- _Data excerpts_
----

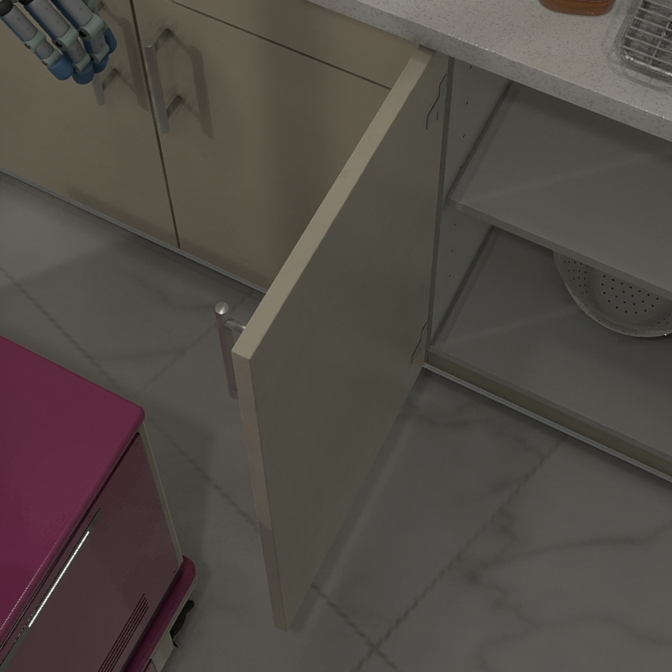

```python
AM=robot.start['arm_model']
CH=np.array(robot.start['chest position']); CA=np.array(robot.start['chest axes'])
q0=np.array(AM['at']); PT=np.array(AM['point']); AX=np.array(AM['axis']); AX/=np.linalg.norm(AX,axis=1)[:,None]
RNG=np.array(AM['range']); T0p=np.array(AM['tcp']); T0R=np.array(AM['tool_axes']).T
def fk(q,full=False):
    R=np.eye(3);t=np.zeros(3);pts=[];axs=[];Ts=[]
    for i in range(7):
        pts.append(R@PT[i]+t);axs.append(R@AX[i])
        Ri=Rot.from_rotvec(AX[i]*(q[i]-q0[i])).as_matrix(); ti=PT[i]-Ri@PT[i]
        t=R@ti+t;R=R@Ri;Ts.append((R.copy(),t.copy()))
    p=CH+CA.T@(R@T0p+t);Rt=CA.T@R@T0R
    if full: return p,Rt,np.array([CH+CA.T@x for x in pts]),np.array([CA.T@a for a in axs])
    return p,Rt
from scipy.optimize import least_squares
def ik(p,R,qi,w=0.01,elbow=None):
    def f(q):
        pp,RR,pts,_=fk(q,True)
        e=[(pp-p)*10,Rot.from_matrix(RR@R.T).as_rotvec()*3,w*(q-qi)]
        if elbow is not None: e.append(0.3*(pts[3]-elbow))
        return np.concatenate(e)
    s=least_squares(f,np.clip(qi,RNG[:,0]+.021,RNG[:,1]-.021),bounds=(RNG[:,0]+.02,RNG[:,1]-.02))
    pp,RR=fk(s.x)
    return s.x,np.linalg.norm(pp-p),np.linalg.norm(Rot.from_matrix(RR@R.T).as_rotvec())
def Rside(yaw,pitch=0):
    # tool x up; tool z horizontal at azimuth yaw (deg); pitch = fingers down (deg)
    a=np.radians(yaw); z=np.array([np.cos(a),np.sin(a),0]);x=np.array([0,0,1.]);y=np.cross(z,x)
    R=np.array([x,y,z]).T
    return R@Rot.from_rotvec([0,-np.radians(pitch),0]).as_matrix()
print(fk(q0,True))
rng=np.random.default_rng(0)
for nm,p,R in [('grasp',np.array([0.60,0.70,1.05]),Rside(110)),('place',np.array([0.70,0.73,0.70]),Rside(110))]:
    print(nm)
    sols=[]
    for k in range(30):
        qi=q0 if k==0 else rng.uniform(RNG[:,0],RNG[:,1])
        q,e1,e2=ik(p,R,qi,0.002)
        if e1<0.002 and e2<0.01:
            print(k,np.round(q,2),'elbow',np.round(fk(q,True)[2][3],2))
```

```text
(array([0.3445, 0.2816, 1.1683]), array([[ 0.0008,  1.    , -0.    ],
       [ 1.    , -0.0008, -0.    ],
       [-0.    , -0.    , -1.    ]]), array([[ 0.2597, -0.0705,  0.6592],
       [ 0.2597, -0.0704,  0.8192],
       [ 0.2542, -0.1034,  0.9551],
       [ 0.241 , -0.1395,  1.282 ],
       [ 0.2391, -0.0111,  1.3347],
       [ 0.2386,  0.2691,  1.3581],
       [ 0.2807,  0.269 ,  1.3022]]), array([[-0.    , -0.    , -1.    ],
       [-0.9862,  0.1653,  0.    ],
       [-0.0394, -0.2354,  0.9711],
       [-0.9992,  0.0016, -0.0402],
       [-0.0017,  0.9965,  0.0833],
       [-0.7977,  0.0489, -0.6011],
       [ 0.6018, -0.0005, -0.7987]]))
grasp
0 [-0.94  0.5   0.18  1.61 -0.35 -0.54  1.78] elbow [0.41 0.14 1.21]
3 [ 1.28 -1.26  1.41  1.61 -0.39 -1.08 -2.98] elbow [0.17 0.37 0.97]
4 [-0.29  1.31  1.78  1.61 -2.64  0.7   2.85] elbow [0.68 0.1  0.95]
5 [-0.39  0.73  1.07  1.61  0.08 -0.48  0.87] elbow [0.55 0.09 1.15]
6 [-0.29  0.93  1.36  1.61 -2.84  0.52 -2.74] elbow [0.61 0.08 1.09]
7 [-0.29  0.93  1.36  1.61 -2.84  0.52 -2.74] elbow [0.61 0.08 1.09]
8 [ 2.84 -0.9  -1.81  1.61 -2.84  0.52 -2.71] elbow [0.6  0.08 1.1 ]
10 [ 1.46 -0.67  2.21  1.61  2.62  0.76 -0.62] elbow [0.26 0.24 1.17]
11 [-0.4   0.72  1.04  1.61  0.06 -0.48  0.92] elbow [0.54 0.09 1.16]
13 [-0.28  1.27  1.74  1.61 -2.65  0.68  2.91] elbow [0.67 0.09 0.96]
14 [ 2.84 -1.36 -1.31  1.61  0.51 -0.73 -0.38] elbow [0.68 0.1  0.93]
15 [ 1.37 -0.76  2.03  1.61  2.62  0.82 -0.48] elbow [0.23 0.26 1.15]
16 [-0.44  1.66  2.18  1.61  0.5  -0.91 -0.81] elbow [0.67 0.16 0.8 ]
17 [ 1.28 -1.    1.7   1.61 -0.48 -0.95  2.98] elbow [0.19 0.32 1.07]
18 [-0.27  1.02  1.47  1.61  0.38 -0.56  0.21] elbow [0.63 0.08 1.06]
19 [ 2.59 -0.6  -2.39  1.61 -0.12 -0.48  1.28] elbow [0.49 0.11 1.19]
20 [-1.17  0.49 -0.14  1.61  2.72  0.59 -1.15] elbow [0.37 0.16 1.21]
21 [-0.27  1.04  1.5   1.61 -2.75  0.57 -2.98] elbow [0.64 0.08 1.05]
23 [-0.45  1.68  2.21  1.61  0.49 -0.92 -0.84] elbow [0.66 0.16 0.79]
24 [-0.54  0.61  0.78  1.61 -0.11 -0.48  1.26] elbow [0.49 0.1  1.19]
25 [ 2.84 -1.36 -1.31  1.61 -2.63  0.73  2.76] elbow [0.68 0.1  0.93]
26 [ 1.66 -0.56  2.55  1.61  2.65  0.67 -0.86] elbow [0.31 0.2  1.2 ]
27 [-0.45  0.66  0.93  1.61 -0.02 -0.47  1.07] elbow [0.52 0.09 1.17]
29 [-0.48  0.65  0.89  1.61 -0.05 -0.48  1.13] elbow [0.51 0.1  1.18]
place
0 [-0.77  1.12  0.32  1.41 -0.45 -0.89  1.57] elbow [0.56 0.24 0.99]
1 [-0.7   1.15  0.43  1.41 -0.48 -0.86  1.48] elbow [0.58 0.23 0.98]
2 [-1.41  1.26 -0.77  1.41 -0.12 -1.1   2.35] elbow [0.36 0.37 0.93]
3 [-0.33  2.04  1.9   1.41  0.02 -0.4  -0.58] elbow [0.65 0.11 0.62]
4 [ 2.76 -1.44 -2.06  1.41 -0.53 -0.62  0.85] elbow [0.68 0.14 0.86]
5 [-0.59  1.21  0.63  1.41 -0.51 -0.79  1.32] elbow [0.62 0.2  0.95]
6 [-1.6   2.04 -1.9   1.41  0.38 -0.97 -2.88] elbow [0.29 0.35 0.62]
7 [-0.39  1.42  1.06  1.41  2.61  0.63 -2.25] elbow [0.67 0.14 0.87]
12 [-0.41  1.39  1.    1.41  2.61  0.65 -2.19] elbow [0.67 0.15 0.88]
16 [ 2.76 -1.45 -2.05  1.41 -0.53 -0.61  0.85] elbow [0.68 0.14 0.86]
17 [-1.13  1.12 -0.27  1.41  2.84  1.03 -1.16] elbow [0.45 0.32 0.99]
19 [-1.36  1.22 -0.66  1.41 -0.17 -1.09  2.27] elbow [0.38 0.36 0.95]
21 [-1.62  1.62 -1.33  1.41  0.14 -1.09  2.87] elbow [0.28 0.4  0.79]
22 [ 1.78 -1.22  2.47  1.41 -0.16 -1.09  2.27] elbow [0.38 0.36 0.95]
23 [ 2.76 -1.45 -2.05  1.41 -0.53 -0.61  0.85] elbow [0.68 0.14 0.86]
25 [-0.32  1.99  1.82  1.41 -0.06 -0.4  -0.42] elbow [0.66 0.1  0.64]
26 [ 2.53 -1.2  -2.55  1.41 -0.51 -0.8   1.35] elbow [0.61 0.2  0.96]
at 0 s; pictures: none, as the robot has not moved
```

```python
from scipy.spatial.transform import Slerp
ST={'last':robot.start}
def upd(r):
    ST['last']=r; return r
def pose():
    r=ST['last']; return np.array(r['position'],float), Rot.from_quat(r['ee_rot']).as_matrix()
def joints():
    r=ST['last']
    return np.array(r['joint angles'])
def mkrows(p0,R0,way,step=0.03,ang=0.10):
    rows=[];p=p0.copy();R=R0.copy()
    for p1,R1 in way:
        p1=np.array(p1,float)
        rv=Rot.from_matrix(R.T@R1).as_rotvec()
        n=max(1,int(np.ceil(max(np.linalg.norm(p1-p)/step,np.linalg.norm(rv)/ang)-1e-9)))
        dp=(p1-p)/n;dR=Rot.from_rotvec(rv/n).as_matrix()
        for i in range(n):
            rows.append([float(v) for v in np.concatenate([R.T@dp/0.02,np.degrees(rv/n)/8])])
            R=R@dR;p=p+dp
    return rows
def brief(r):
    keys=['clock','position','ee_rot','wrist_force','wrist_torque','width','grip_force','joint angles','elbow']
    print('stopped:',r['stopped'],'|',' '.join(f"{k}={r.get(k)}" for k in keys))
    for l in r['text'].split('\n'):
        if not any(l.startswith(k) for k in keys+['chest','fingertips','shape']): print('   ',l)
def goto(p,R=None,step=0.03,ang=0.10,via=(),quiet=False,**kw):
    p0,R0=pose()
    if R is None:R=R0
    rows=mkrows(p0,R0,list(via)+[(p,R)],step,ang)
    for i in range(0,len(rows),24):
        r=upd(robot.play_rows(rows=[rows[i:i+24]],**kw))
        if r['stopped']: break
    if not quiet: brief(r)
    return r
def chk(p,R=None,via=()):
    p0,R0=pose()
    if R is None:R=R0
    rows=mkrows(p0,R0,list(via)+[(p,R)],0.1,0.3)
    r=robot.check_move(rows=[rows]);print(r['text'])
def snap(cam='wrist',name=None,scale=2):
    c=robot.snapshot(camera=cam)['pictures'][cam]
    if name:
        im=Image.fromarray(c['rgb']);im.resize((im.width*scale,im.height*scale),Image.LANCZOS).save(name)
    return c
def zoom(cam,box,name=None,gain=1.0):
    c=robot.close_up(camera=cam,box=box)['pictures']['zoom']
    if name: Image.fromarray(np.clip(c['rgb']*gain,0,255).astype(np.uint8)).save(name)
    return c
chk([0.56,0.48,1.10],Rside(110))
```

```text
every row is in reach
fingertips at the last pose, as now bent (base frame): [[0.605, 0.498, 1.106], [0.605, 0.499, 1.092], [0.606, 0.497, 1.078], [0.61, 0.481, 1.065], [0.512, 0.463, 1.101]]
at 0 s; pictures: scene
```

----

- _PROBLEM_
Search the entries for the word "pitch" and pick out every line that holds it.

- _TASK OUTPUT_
def Rside(yaw,pitch=0):
    # tool x up; tool z horizontal at azimuth yaw (deg); pitch = fingers down (deg)
    return R@Rot.from_rotvec([0,-np.radians(pitch),0]).as_matrix()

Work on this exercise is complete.